Monday, September 26, 2011

Only in Japan: Rivers of Garbage?

Japan is known as the land of many rivers. (Rivers in Japan) In fact rivers played a vital role in Japan`s history and are still used today commercially in a variety of ways.

However, recently as I was riding along in my car I saw a startling sight.

Polluted river in Chiba city Japan, filled with garbage

Japan on one hand is a strong industrial nation which means that pollution of the environment is bound to occur. On the other hand Japan has a strong affinity for nature, as clearly depicted in their language, literature, religion and culture.  Shi-zen 自然 or Nature is associated with good and is highly valued even revered by the general Japanese population. It is difficult for many Japanese to see such sights, meanwhile the engine of industry plows through mountains in order to build new shopping areas, and town developments in an attempt to stimulate a stifling economy. Japanese have a love for both nature and industry, much like a man who both loves his wife and his mistress. They love technology and efficient industry for what they do for everyday life and convenience yet pollution tragically is released into the Japanese beloved mountains, (山Yama) forests, 森 Mori) and rivers (川 Kawa).

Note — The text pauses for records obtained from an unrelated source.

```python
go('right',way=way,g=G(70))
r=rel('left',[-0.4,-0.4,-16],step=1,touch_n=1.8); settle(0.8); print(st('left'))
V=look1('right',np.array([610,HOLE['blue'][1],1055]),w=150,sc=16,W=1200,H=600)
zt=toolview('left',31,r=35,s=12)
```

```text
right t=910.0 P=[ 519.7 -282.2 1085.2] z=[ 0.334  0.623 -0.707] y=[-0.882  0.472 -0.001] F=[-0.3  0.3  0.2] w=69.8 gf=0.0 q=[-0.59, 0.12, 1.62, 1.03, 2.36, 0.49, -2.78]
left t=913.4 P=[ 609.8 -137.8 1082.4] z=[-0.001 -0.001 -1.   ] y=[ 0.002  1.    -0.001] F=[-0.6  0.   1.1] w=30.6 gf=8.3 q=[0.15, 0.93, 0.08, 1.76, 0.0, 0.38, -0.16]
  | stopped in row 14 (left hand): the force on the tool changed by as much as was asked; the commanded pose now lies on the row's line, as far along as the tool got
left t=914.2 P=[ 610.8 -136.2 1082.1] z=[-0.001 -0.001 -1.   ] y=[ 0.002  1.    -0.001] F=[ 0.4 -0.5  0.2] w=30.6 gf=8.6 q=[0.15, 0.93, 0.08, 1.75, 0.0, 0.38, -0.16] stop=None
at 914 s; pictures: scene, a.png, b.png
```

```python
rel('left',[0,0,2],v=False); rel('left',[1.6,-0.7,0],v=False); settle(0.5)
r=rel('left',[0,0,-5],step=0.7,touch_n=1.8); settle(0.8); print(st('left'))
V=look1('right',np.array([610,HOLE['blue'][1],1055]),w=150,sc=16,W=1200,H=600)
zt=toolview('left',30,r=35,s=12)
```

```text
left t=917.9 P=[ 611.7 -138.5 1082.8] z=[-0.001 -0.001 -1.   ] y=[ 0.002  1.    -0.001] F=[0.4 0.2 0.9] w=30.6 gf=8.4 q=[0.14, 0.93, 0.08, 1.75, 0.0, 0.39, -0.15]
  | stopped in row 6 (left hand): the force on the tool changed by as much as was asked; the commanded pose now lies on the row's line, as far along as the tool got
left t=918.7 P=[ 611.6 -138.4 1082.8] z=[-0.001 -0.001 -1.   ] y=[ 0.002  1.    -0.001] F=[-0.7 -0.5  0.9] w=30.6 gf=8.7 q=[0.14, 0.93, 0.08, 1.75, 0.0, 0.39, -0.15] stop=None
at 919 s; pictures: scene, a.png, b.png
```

Yet this is not a new development. Tokyo Bay and many other urban areas of Japan are well known for their pollution which are seen as an inevitable side effect of high population. But one must ask, "Is this a necessary process for Japan to compete in the global economy? That as an island, it must sacrifice what little land it has?"

I know there are many countries in the world with problems of pollution but it is sad to see a nation of people that worship nature (traditional Japanese religion is Shinto, an animistic religion) unwillingly sacrifice for the sake of "progress."


  1. I saw something very similar here in Houston. I was going on a hike near a bayou like i ususally do, and saw a bunch of trash huddled up like something you would see at a beaver dam.

    In Houston, the bayous carry lots of the run off water and garbage from the streets. It eventually goes into the ocean i think. Because of this very long drought we have been having it isn't unusual for a pile up of garbage.

    An unintended consequence of a civilized society?

    Reminds me of this scripture:

    Rev 11:18 And the nations were angry, and thy wrath is come, and the time of the dead, that they should be judged, and that thou shouldest give reward unto thy servants the prophets, and to the saints, and them that fear thy name, small and great; and shouldest destroy them which destroy the earth.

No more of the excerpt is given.